Live, Courtney tries to channel his gratitude, humbleness, and passion to his audience in the best ways he knows how, but as a lone, still-breaking-out acoustic guitarist on a stage, he isn’t naive to the difficulties of his position. With a laugh, he explains that he only plays acoustic because it’s so cheap, but that he wants (you can hear the delirious need in his voice), really wants a band–why?

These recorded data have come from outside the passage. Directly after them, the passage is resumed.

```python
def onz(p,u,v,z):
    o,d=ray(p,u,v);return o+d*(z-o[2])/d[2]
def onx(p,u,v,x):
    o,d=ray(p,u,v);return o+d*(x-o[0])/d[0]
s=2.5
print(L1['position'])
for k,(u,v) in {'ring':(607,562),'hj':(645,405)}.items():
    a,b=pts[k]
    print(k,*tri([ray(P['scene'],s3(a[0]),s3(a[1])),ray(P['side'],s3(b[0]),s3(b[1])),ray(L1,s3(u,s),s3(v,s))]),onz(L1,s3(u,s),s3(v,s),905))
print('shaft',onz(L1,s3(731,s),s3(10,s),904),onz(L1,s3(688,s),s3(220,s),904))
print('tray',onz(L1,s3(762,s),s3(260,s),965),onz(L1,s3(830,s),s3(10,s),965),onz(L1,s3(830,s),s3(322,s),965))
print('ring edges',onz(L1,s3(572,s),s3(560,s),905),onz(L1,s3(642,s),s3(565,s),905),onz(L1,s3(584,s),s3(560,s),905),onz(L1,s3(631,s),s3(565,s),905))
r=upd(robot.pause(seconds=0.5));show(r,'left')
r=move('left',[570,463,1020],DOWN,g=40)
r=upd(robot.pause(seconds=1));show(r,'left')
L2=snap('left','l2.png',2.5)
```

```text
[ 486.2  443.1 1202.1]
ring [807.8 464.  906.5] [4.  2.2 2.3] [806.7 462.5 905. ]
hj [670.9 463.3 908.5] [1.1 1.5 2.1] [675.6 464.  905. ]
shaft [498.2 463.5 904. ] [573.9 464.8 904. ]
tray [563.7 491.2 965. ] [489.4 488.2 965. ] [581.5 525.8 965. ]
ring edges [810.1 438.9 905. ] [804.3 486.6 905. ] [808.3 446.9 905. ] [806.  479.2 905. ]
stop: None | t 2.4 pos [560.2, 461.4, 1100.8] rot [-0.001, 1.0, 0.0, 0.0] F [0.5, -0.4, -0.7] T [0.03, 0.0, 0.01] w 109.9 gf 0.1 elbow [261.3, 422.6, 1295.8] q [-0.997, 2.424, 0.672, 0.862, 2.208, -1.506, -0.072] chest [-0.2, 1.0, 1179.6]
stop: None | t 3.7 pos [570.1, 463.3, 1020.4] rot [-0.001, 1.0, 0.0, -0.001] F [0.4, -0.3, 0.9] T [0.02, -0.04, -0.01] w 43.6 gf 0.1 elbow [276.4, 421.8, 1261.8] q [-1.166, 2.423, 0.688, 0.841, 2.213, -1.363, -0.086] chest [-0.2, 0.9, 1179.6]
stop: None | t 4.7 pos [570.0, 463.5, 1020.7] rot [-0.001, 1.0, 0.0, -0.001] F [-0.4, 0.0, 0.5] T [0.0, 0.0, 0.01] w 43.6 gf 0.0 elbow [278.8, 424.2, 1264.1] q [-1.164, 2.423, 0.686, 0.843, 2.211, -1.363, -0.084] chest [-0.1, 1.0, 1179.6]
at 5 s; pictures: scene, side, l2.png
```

So his music can be “hot and sweaty, and full of bodily fluids.” But until then, he tries to flesh it out, not with a backing band or more instruments, but with a bit of English bravado and personality, and in his personal experience, L.A. crowds have been the nicest so far.
I beat the guitar up a lot, I sweat a lot, I try to involve the audience as much as possible and have a real dialogue going on. I think when it’s acoustic it gives you more of an opportunity to do that. You can talk to individual people–and it’s a little bit more appropriate and interesting when it’s one guy with a guitar, rather than a whole band. But LA crowds are much friendlier than London crowds, and much cooler and reserved than Glasgow crowds. They won’t throw bottles of piss and spit at you, but they will leave and turn around to ignore you if you’re no good.
Barns Courtney makes his return to the historic Troubadour on September 8, with his much anticipated debut on the way. He will also embark on a tour with Tom Odell as direct support. You can catch them both at The Belasco in Los Angeles on October 25.